One‐Step Synthesis of Highly Ordered Mesoporous Silica Monoliths with Metal Oxide Nanocrystals in their Channels

A simple, one‐step synthetic route to prepare ordered mesoporous silica monoliths with controllable quantities of metal oxide nanocrystals in their channels is presented. The method is based on the assisted assembly effect for mesostructure‐directing of the metal complexes formed by the interaction of metal ions with the –O– groups of copolymers. Highly ordered hexagonal silica monoliths, loaded with various metal oxide nanocrystals, including those of Cr 2 O 3 , MnO, Fe 2 O 3 , Co 3 O 4 , NiO, CuO, ZnO, CdO, SnO 2 , and In 2 O 3 , can be obtained by this one‐step pathway. In the NiO/SiO 2 nanocomposite, nickel oxide nanorods with face‐centered cubic lattices are formed at low doping ratios, and they can be transformed into nanowires by increasing the quantities of the precursors. In the Fe 2 O 3 /SiO 2 nanocomposites, a one‐dimensional assembly of iron oxide nanoparticles is observed.
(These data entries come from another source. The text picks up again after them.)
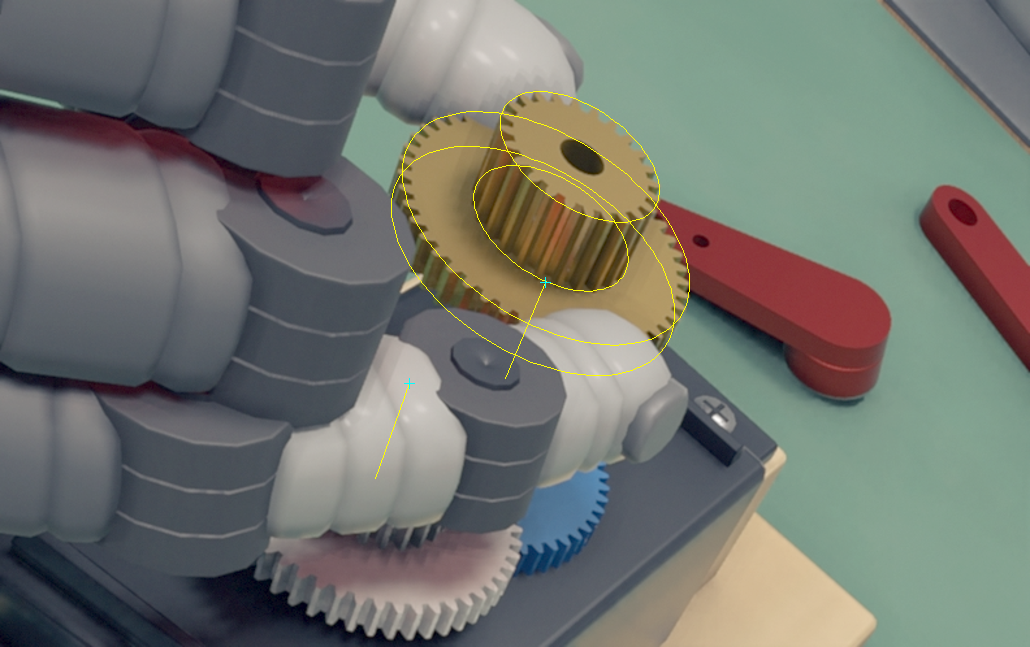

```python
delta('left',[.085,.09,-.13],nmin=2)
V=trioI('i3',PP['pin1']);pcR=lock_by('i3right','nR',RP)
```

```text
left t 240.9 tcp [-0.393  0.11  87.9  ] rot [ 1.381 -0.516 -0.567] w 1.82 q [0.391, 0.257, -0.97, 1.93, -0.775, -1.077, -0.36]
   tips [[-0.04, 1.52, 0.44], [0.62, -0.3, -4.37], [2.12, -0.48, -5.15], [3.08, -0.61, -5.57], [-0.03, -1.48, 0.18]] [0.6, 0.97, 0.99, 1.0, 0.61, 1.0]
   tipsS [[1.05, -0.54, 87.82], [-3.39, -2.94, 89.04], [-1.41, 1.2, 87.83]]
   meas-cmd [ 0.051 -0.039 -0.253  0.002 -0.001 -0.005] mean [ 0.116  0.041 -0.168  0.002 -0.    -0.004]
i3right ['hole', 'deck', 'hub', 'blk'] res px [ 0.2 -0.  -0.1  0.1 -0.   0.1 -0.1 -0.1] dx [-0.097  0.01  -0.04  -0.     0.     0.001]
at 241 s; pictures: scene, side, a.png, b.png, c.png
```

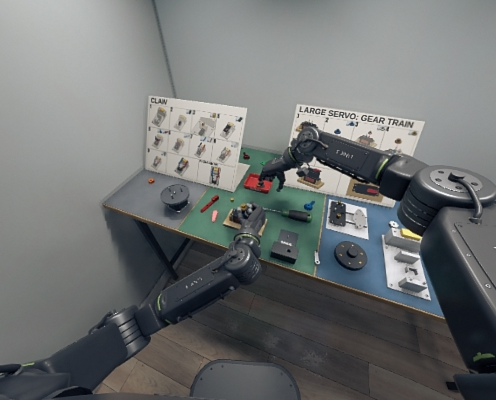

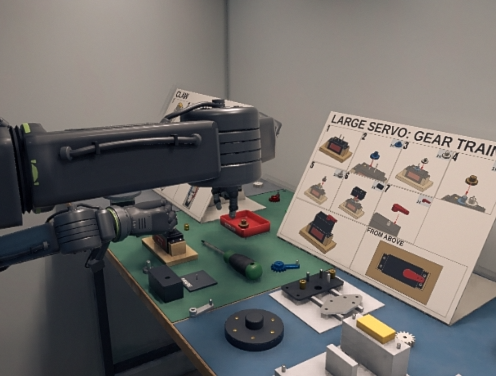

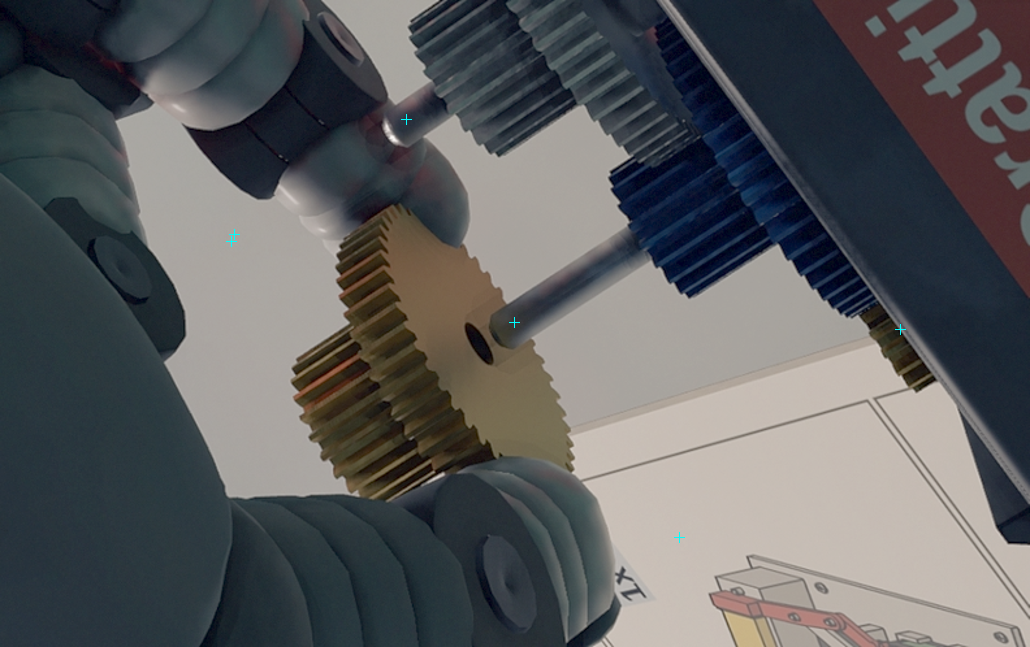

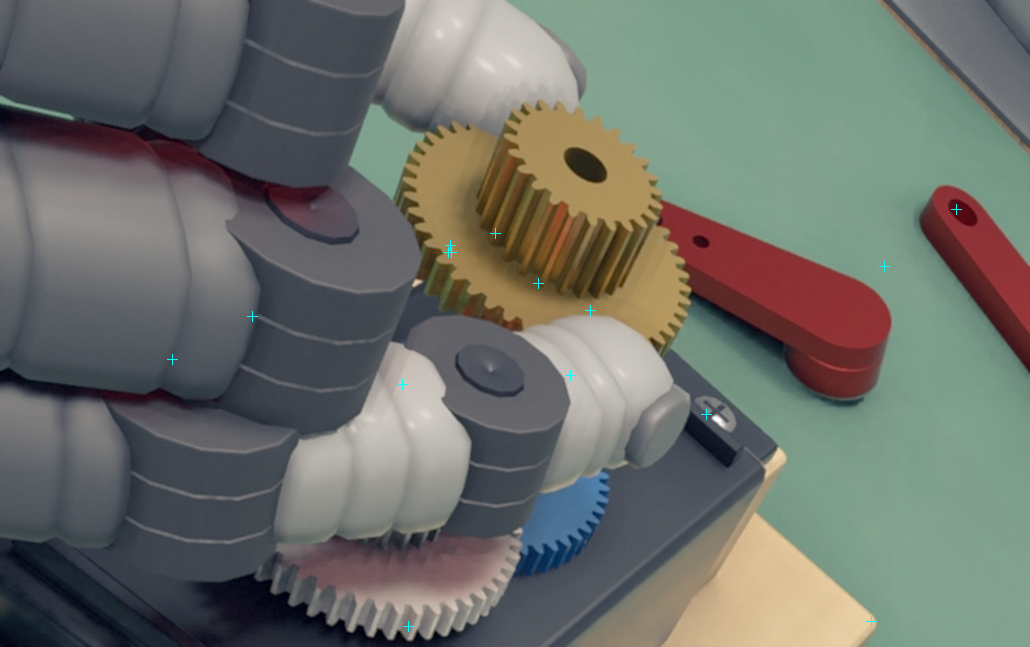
In the In 2 O 3 /SiO 2 nanocomposites, single crystal nanowires with high aspect ratios are obtained. For the other metal oxide nanocomposites, including Cr 2 O 3 , MnO, Co 3 O 4 , CuO, ZnO, CdO, and SnO, only crystalline nanorods are obtained. N 2 sorption results of the metal oxide/SiO 2 mesostructured nanocomposites reveal that nanocrystals inside the pores do not severely decrease the pore volume or the Brunauer–Emmett–Teller (BET) surface area of the mesoporous silica host. The bandgaps of SnO 2 and In 2 O 3 nanocrystals, calculated from UV‐vis spectra, are much larger than the corresponding bulk materials, implying the quantum confinement effect in the small particles. Co 3 O 4 /SiO 2 mesostructured nanocomposites catalyze the complete combustion of CH 4 . These studies provide a new and simple method for templating synthesis of metal oxide nanostructures.